The statute thus provides for a record that shows on what grounds the decision was made. The return to the writ shows recommendations made by the planning department, the decision of the planning commission and the decision of the city commission. There is nothing in the return to the writ to show "the grounds of the decision appealed from."

Petitioners assert that if the trial court does not have authority to zone property then they have no practical relief. They point out that there is no dispute that R-1 zoning is arbitrary. Yet, the municipality refused their request to rezone to C-1. This argument fails to consider the action of the planning commission. That body recommended R-2 zoning, conditioned on a replat.

Under Corondoni v. City of Albuquerque, 72 N.M. 422, 384 P.2d 691, this recommendation of the planning commission was a decision which could be appealed to the city commission. The city commission did not reverse this recommendation. See § 14-28-15, N.M.S.A. 1953. Instead, it upheld the recommendation.

Thus, when the trial court issued its writ, this tract was zoned R-2, conditioned on a replat. Respondents did not appeal that portion of the trial court's judgment enjoining enforcement of the condition. Accordingly, that portion of the injunction is in effect. This results in the tract being presently zoned R-2 with no condition attached to that zoning.

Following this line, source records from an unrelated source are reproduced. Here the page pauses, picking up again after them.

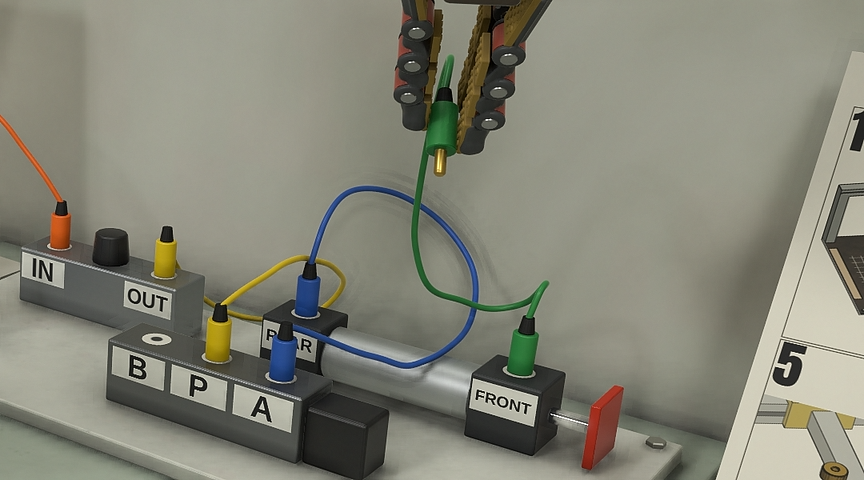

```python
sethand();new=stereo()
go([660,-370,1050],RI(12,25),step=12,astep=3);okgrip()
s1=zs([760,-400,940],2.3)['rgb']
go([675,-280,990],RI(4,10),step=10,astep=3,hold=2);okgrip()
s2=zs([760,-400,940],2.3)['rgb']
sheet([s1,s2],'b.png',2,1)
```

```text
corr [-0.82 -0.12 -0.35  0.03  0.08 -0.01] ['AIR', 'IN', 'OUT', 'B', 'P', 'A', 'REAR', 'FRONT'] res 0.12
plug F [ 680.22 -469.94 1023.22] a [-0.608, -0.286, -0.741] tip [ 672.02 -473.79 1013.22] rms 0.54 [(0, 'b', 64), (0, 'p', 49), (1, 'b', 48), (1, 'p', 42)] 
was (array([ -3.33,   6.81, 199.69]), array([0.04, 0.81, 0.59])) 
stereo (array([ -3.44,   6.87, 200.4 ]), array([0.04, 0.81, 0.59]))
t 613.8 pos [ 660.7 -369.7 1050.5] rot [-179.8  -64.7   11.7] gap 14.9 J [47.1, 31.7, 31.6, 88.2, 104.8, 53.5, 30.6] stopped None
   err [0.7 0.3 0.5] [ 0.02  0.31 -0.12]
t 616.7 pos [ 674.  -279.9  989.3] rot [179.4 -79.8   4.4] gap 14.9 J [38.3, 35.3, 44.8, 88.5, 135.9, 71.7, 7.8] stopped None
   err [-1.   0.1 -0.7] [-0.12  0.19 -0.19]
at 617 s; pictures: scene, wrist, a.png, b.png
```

The portion of the injunction pertaining to building permits is not within any issue raised by the proceedings, nor was it litigated. Not being within the issues, that part of the injunction pertaining to building permits is erroneous. Crawford v. Holcomb, 57 N.M. 691, 262 P.2d 782.

The judgment of the trial court is reversed. The cause is remanded with instructions to the trial court to set aside its judgment and (1) enter a new judgment enjoining respondents from enforcing the condition to R-2 zoning, (2) give respondents opportunity to amend their return to the writ and (3) from the record then presented decide whether denial of C-1 zoning was arbitrary as a matter of law.

It is so ordered.

CARMODY, C.J., NOBLE and COMPTON, JJ., and E.T. HENSLEY, Jr., C.J., Court of Appeals, concur.